Structural Health Monitoring (SHM) aims to monitor in real time the health state of engineering structures. For thin structures, Lamb Waves (LW) are very efficient for SHM purposes. A bonded piezoelectric transducer (PZT) emits LW in the structure in the form of a short tone burst. This initial wave packet (IWP) propagates in the structure and interacts with its boundaries and discontinuities and with eventual damages generating additional wave packets. The main issues with LW based SHM are that at least two LW modes are simultaneously excited and that those modes are dispersive. Matching Pursuit Method (MPM), which consists of approximating a signal as a sum of different delayed and scaled atoms taken from an a priori known learning dictionary, seems very appealing in such a context, however is limited to nondispersive signals and relies on a priori known dictionary. An improved version of MPM called the Single Atom Convolutional Matching Pursuit method (SACMPM), which addresses the dispersion phenomena by decomposing a measured signal as delayed and dispersed atoms and limits the learning dictionary to only one atom, is proposed here. Its performances are illustrated when dealing with numerical and experimental signals as well as its usage for damage detection. Although the signal approximation method proposed in this paper finds an original application in the context of SHM, this method remains completely general and can be easily applied to any signal processing problem.
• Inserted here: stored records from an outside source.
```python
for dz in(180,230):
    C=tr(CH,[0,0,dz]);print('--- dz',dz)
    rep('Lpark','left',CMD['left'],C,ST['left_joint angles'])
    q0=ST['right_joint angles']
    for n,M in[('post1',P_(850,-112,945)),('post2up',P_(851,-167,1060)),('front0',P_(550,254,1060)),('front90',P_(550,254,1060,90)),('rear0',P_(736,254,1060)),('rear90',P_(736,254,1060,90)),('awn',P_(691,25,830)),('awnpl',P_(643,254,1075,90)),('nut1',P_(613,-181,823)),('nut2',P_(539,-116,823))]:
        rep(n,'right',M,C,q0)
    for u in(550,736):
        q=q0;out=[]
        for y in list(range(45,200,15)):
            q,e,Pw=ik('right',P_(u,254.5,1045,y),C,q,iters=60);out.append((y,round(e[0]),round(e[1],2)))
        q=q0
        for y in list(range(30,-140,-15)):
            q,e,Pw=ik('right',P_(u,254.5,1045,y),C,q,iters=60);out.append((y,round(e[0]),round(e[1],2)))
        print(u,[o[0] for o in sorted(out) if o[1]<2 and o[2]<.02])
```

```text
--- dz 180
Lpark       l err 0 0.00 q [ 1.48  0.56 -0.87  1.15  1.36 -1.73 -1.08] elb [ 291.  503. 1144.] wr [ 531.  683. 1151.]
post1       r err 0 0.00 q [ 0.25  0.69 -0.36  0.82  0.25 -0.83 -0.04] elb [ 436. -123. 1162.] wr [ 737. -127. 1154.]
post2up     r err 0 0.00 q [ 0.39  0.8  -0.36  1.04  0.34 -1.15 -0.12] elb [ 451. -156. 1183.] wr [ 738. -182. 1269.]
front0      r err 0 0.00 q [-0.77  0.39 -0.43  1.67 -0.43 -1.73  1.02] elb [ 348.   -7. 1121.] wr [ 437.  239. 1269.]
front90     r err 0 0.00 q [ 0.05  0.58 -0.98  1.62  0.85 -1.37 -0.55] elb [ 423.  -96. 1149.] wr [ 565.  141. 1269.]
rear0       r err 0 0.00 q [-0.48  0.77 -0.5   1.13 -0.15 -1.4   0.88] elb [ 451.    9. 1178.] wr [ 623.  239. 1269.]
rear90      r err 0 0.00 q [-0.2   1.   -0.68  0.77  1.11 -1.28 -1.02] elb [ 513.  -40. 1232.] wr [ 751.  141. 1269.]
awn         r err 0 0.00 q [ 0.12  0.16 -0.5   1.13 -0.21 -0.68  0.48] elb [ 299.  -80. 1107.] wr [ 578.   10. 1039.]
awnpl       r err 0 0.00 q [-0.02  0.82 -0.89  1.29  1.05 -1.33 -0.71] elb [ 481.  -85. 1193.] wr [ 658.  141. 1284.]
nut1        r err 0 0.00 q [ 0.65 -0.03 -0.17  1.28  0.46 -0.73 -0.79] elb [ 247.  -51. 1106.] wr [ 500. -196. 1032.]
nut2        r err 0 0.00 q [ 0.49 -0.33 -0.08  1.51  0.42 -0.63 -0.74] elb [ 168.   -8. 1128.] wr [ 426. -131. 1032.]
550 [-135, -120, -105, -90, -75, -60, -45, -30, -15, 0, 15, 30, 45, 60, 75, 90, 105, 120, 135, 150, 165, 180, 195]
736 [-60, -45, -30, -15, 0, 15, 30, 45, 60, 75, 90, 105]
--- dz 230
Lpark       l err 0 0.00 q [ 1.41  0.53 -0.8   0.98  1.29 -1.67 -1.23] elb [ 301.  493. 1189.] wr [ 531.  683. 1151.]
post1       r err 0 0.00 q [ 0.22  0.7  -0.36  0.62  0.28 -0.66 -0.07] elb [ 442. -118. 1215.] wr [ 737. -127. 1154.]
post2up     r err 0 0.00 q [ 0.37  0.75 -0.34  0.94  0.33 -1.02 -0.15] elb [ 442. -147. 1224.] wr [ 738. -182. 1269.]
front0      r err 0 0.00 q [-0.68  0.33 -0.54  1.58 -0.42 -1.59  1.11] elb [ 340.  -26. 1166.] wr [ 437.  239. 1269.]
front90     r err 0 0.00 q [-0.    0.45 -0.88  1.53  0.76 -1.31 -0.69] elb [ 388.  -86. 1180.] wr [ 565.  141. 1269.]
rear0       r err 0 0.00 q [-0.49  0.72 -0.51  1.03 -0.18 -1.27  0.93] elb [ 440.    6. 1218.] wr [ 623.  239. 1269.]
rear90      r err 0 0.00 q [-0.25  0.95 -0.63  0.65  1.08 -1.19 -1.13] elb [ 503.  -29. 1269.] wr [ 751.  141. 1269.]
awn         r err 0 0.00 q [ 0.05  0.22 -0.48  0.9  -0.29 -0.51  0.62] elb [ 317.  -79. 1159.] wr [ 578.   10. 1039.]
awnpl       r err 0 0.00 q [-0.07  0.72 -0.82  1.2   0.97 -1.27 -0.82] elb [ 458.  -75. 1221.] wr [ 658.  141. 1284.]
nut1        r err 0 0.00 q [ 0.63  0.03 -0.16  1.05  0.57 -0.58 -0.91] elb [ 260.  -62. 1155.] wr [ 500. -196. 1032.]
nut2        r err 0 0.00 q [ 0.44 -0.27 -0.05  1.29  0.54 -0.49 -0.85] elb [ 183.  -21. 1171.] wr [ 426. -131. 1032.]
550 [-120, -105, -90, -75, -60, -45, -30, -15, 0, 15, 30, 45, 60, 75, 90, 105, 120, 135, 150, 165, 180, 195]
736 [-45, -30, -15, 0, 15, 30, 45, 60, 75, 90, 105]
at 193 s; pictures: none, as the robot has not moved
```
翻译：结构健康监测（SHM）旨在实时监测工程结构的健康状态。对于薄壁结构，兰姆波（LW）在SHM应用中非常高效。一个粘贴式压电换能器（PZT）以短脉冲串的形式在结构中激发兰姆波。这个初始波包（IWP）在结构中传播，与其边界、不连续性以及可能的损伤相互作用，产生额外的波包。基于兰姆波的SHM面临的主要问题在于，至少有两种兰姆波模式被同时激发，且这些模式具有频散特性。匹配追踪方法（MPM）通过将信号近似为从先验已知的学习字典中选取的不同延迟和缩放原子的叠加，在此类情境下显得极具吸引力，但该方法仅限于非频散信号，且依赖于先验已知的字典。本文提出了一种改进的MPM版本，称为单原子卷积匹配追踪方法（SACMPM）。该方法通过将测量信号分解为延迟且频散的原子来处理频散现象，并将学习字典限制为仅包含一个原子。文中通过处理数值和实验信号，并展示其在损伤检测中的应用，验证了该方法的性能。尽管本文提出的信号近似方法在SHM领域找到了创新性应用，但该方法具有完全的通用性，可轻松应用于任何信号处理问题。